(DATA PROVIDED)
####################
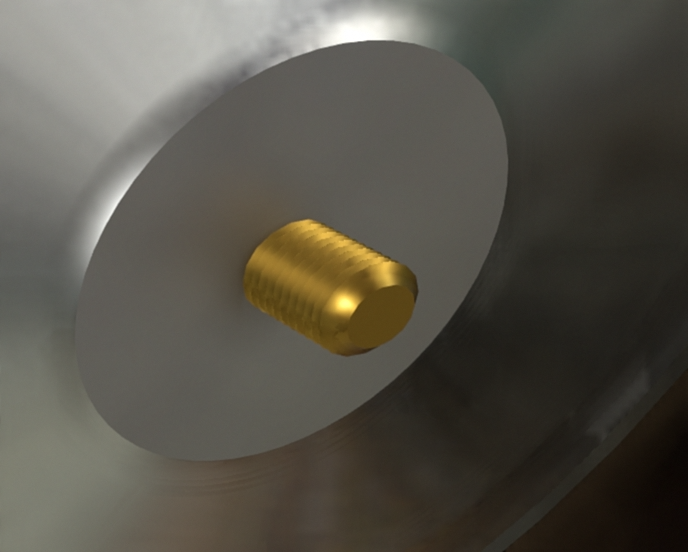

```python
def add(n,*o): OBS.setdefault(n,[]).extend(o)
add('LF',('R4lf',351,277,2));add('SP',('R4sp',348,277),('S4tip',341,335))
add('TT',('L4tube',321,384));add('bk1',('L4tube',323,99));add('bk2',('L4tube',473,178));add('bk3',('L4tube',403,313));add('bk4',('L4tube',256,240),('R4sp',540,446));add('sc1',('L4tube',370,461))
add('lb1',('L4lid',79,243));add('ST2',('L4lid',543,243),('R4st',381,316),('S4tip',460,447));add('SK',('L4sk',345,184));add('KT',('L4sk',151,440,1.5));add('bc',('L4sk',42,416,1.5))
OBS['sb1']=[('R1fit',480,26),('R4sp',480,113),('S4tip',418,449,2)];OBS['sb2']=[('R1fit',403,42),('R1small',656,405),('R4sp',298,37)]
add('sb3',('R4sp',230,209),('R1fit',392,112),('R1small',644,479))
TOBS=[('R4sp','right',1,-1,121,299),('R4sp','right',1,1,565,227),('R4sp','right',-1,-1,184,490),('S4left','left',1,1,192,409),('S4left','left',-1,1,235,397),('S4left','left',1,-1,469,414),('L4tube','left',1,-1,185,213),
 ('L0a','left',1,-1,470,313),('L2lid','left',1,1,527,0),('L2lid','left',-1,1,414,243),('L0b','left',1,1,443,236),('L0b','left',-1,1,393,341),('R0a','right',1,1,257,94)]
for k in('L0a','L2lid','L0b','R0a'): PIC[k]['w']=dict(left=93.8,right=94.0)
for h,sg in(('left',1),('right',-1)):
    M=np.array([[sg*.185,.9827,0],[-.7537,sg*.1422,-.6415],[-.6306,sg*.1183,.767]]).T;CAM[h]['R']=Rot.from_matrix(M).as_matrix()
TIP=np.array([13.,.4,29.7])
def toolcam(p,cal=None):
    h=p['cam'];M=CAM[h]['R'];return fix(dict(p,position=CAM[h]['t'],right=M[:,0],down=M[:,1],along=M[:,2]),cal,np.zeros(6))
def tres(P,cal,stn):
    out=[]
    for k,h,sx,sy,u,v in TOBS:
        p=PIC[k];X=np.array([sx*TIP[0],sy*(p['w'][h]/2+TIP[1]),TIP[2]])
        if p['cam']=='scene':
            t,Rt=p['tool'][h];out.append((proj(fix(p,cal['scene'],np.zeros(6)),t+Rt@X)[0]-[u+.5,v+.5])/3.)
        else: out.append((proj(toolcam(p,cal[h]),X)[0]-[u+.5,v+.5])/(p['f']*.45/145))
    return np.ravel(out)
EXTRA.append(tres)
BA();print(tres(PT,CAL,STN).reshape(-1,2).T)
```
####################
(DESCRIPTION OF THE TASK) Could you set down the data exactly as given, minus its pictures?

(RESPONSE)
```python
def add(n,*o): OBS.setdefault(n,[]).extend(o)
add('LF',('R4lf',351,277,2));add('SP',('R4sp',348,277),('S4tip',341,335))
add('TT',('L4tube',321,384));add('bk1',('L4tube',323,99));add('bk2',('L4tube',473,178));add('bk3',('L4tube',403,313));add('bk4',('L4tube',256,240),('R4sp',540,446));add('sc1',('L4tube',370,461))
add('lb1',('L4lid',79,243));add('ST2',('L4lid',543,243),('R4st',381,316),('S4tip',460,447));add('SK',('L4sk',345,184));add('KT',('L4sk',151,440,1.5));add('bc',('L4sk',42,416,1.5))
OBS['sb1']=[('R1fit',480,26),('R4sp',480,113),('S4tip',418,449,2)];OBS['sb2']=[('R1fit',403,42),('R1small',656,405),('R4sp',298,37)]
add('sb3',('R4sp',230,209),('R1fit',392,112),('R1small',644,479))
TOBS=[('R4sp','right',1,-1,121,299),('R4sp','right',1,1,565,227),('R4sp','right',-1,-1,184,490),('S4left','left',1,1,192,409),('S4left','left',-1,1,235,397),('S4left','left',1,-1,469,414),('L4tube','left',1,-1,185,213),
 ('L0a','left',1,-1,470,313),('L2lid','left',1,1,527,0),('L2lid','left',-1,1,414,243),('L0b','left',1,1,443,236),('L0b','left',-1,1,393,341),('R0a','right',1,1,257,94)]
for k in('L0a','L2lid','L0b','R0a'): PIC[k]['w']=dict(left=93.8,right=94.0)
for h,sg in(('left',1),('right',-1)):
    M=np.array([[sg*.185,.9827,0],[-.7537,sg*.1422,-.6415],[-.6306,sg*.1183,.767]]).T;CAM[h]['R']=Rot.from_matrix(M).as_matrix()
TIP=np.array([13.,.4,29.7])
def toolcam(p,cal=None):
    h=p['cam'];M=CAM[h]['R'];return fix(dict(p,position=CAM[h]['t'],right=M[:,0],down=M[:,1],along=M[:,2]),cal,np.zeros(6))
def tres(P,cal,stn):
    out=[]
    for k,h,sx,sy,u,v in TOBS:
        p=PIC[k];X=np.array([sx*TIP[0],sy*(p['w'][h]/2+TIP[1]),TIP[2]])
        if p['cam']=='scene':
            t,Rt=p['tool'][h];out.append((proj(fix(p,cal['scene'],np.zeros(6)),t+Rt@X)[0]-[u+.5,v+.5])/3.)
        else: out.append((proj(toolcam(p,cal[h]),X)[0]-[u+.5,v+.5])/(p['f']*.45/145))
    return np.ravel(out)
EXTRA.append(tres)
BA();print(tres(PT,CAL,STN).reshape(-1,2).T)
```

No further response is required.